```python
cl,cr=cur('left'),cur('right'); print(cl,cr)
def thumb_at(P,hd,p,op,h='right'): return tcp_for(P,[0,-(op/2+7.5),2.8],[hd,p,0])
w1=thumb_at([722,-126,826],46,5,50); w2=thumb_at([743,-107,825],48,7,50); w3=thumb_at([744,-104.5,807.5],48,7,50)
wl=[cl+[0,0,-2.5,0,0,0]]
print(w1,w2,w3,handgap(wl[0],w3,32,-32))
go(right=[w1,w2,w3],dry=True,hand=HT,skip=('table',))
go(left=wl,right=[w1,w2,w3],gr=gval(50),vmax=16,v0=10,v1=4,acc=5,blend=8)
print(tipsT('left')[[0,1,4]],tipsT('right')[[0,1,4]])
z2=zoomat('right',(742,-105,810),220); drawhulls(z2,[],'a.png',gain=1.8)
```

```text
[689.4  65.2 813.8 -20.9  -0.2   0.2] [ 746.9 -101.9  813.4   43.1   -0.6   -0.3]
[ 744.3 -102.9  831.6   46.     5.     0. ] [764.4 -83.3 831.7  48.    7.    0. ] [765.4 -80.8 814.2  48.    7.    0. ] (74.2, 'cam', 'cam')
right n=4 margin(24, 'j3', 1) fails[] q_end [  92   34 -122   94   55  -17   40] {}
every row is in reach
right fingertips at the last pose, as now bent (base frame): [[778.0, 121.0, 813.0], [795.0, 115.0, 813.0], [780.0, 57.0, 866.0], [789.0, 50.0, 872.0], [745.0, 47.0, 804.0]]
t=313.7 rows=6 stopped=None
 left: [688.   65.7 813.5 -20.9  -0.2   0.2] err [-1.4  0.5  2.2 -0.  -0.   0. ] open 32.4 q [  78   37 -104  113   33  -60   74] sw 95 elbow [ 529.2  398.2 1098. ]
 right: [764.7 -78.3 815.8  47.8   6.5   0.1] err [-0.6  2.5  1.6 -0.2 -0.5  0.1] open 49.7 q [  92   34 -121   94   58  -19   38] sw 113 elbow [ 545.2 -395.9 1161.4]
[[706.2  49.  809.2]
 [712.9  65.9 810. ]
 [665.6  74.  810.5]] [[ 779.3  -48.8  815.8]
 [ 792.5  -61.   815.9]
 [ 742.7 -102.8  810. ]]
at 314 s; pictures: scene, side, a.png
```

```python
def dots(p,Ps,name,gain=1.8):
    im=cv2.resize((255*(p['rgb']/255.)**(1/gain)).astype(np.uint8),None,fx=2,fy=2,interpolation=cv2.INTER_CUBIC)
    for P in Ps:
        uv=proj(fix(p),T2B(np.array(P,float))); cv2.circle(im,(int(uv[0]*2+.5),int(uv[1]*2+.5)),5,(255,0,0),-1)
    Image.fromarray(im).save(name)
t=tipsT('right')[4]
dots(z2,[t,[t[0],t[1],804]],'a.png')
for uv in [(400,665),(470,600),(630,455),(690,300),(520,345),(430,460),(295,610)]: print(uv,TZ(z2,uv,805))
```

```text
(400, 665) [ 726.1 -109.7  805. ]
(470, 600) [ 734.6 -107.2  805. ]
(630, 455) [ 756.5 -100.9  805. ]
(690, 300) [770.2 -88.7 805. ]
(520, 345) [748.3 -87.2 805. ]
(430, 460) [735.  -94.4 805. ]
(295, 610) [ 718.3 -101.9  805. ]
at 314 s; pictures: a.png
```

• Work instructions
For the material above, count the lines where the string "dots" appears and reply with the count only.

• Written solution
2